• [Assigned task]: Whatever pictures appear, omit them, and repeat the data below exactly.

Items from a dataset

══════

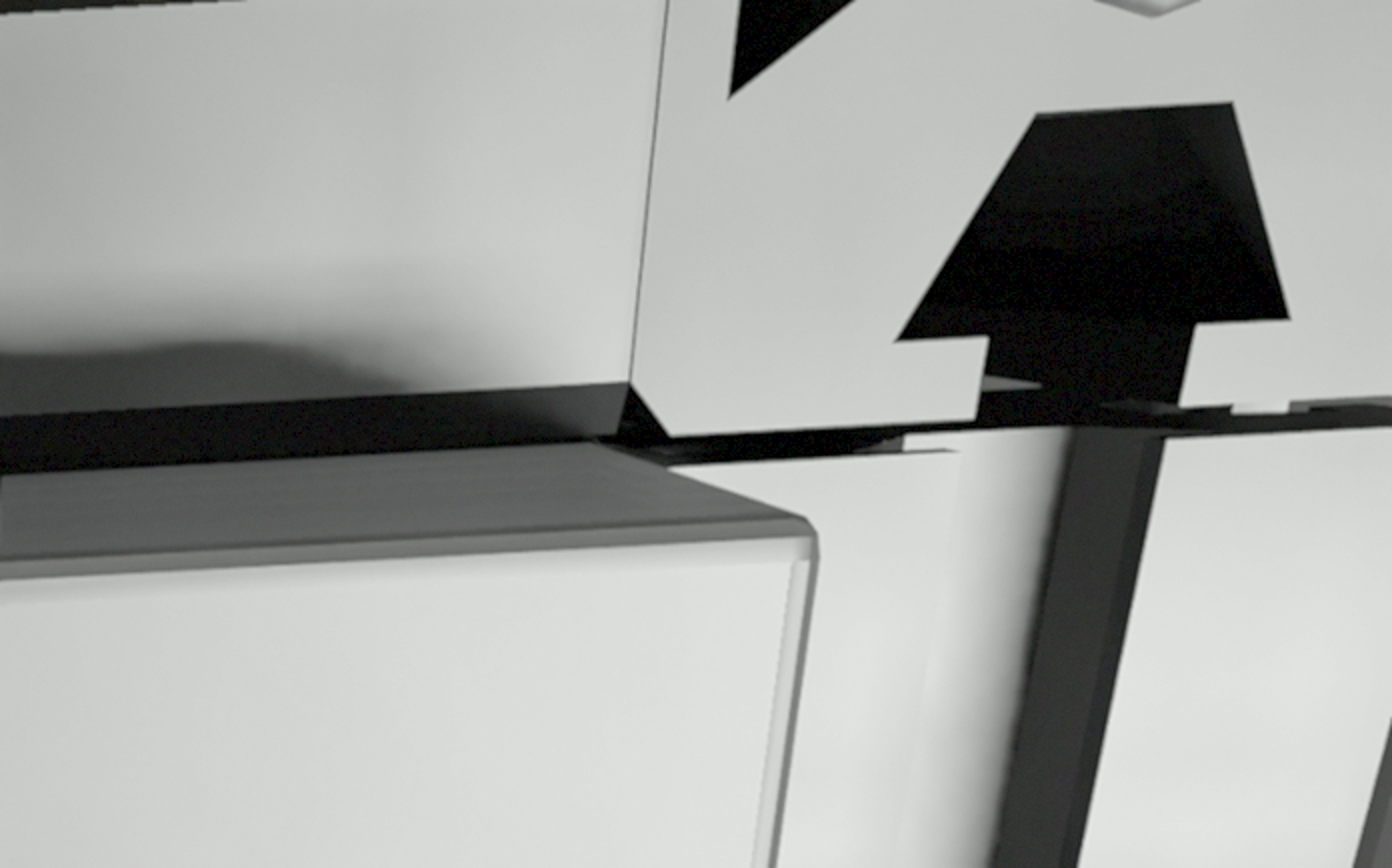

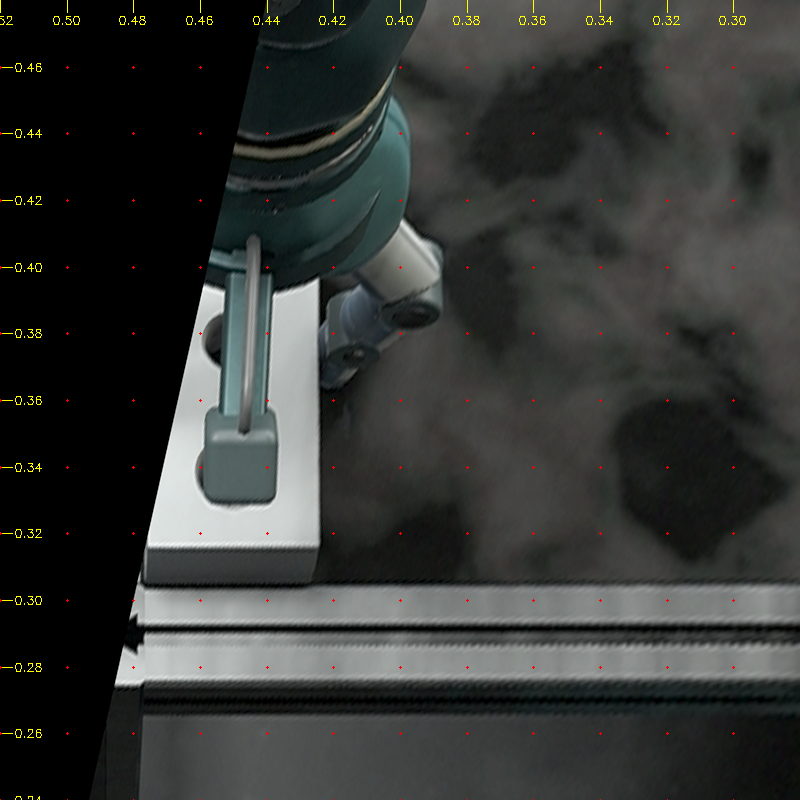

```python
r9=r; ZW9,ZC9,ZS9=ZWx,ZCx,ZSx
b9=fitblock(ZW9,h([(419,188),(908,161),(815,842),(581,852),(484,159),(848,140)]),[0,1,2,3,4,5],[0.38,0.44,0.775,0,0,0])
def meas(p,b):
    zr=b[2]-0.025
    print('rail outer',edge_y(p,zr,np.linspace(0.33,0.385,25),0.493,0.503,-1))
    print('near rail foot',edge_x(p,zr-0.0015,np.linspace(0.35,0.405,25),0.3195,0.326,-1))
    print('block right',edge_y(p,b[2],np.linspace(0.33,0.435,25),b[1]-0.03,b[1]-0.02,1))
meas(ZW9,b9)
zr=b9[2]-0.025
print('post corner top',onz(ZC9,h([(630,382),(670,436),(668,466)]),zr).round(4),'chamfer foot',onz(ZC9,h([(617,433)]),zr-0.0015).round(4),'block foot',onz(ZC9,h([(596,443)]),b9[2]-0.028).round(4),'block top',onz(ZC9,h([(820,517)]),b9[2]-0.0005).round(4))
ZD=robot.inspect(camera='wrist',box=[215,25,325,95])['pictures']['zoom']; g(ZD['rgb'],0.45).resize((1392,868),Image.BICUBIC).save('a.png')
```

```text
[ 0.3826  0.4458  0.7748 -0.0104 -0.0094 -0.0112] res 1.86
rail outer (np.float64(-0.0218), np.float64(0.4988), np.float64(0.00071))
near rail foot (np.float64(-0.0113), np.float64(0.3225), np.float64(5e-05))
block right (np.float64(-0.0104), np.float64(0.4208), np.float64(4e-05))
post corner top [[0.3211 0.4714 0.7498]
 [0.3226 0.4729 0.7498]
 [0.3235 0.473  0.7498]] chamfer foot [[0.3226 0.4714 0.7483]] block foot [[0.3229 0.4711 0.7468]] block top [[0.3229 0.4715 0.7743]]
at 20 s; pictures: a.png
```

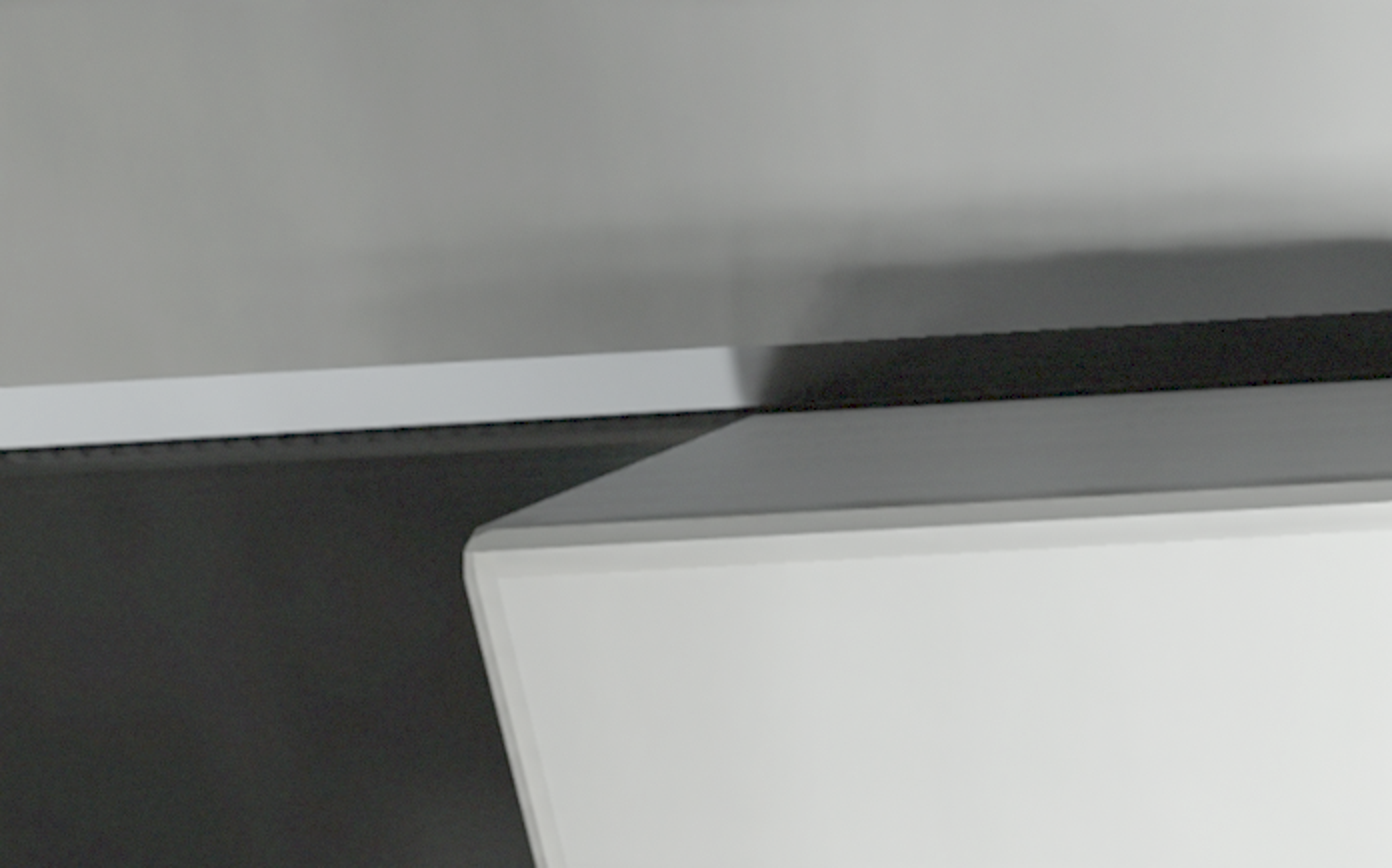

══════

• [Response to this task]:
```python
r9=r; ZW9,ZC9,ZS9=ZWx,ZCx,ZSx
b9=fitblock(ZW9,h([(419,188),(908,161),(815,842),(581,852),(484,159),(848,140)]),[0,1,2,3,4,5],[0.38,0.44,0.775,0,0,0])
def meas(p,b):
    zr=b[2]-0.025
    print('rail outer',edge_y(p,zr,np.linspace(0.33,0.385,25),0.493,0.503,-1))
    print('near rail foot',edge_x(p,zr-0.0015,np.linspace(0.35,0.405,25),0.3195,0.326,-1))
    print('block right',edge_y(p,b[2],np.linspace(0.33,0.435,25),b[1]-0.03,b[1]-0.02,1))
meas(ZW9,b9)
zr=b9[2]-0.025
print('post corner top',onz(ZC9,h([(630,382),(670,436),(668,466)]),zr).round(4),'chamfer foot',onz(ZC9,h([(617,433)]),zr-0.0015).round(4),'block foot',onz(ZC9,h([(596,443)]),b9[2]-0.028).round(4),'block top',onz(ZC9,h([(820,517)]),b9[2]-0.0005).round(4))
ZD=robot.inspect(camera='wrist',box=[215,25,325,95])['pictures']['zoom']; g(ZD['rgb'],0.45).resize((1392,868),Image.BICUBIC).save('a.png')
```

```text
[ 0.3826  0.4458  0.7748 -0.0104 -0.0094 -0.0112] res 1.86
rail outer (np.float64(-0.0218), np.float64(0.4988), np.float64(0.00071))
near rail foot (np.float64(-0.0113), np.float64(0.3225), np.float64(5e-05))
block right (np.float64(-0.0104), np.float64(0.4208), np.float64(4e-05))
post corner top [[0.3211 0.4714 0.7498]
 [0.3226 0.4729 0.7498]
 [0.3235 0.473  0.7498]] chamfer foot [[0.3226 0.4714 0.7483]] block foot [[0.3229 0.4711 0.7468]] block top [[0.3229 0.4715 0.7743]]
at 20 s; pictures: a.png
```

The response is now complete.